Catsnotrats Wed 31-Oct-12 08:48:42

They definitely should be writing short stories! However writing a story prediction requires the use of future tense, conditionals and textual evidence to justify opinions. Most year 6 children who are level 4 can maintain this style for about half a page before they start to struggle for ideas. If they write a page and a half it invariably will turn into a short story. It might be that having to maintain the correct style and generating a large amount of ideas could have caused you ds to struggle.

stclemens Wed 31-Oct-12 11:33:47

mm we just made up what happened next, we didn't justify it at all (note the "we" here!)

I was the one who made him do a draft and then write it out again as I thought this would help him get the punctuation etc right which can be erratic (slowly getting round to sticking capitals in the right place) and I thought at least writing it out again should be straightforward given all the thinking had been done but I guess that if there is a physical reason (as opposed to an psychological reason) it would be quite draining to do again. I think teachers just think he is being lazy because in other respects he comes across as very verbally adroit.

educatingarti Wed 31-Oct-12 23:21:13

Sometimes you can find a private occupational therapist or handwriting tutor who can assess your ds, advise on the exact issues affecting him and work on remedying it. There are sometimes specific exercises you can do to reduce pain when writing and increase fluency and speed

lljkk Thu 01-Nov-12 22:58:22

Gareth Malone Extraordinary School for Boys.

stclemens Fri 02-Nov-12 10:55:46

can you expand - what did he do?

lljkk Fri 02-Nov-12 18:51:54

I was hoping you'd feel inspired to Google those words. I still think you'll have to, anyway. Some good discussions here at the time, too.
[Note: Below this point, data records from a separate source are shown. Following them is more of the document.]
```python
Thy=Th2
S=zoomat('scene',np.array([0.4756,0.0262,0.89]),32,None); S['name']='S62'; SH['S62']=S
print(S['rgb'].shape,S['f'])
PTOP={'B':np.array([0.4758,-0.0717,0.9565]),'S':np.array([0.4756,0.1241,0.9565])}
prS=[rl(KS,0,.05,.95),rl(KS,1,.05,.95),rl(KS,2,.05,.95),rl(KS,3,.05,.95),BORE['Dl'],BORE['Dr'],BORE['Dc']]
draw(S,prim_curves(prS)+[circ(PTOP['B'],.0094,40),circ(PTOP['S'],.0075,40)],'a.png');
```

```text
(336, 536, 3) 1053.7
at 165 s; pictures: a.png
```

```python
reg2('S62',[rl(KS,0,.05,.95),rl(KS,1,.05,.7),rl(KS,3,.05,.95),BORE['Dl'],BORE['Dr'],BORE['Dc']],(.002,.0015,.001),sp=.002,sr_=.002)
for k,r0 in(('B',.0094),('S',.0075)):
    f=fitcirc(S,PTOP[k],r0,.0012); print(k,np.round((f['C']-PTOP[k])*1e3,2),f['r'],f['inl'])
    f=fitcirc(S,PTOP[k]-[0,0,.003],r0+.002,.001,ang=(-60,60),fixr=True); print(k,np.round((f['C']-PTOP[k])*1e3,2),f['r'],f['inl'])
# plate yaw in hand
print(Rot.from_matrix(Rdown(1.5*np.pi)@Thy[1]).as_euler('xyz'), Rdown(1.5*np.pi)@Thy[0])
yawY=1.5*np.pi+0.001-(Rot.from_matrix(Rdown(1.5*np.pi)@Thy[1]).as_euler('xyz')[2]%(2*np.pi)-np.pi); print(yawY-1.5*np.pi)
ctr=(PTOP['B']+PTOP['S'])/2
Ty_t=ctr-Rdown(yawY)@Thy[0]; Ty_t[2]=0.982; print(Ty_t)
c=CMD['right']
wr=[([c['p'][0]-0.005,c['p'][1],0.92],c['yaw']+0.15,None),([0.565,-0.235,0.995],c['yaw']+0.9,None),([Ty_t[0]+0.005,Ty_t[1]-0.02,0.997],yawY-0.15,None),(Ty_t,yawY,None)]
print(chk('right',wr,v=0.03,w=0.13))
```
Malone is mostly a performer & choir leader, but he's very charismatic & understands how people tick, how to get the best from them as individuals.

Malone had the idea that conventional teaching of literacy is too staid & prescriptive, & therefore especially not suited to many boys (kinesthetic learners, risk taking, competitive). Especially when it comes to something which has to have some element of quiet contemplation (writing).

Malone convinced a London area school to give him 2 or 3 days a week over a small period... 6 or 8 weeks? To see if he could improve English standards just for boys in that time. His final results seemed impressive.

He did things like put on a speaking contest: he reckoned that they had to start by improving their speaking skills. He did loads just on better speech. He also had them work in creative competitive and collaborative groups to devise story telling, to plan and write & perform a play. He took the boys out on adventure hours to improve team working & communication skills. There's more to it than all that, just writing off top of my head.

I have a friend who does the exact same things as Malone, same philosophy, goes into schools to do writing workshops. Just scruffier & older (& cheaper, no doubt).

Perhaps what these people do most is transmit their enthusiasm and confidence for creative writing to the children. Forget the tickboxes, just get the ideas out.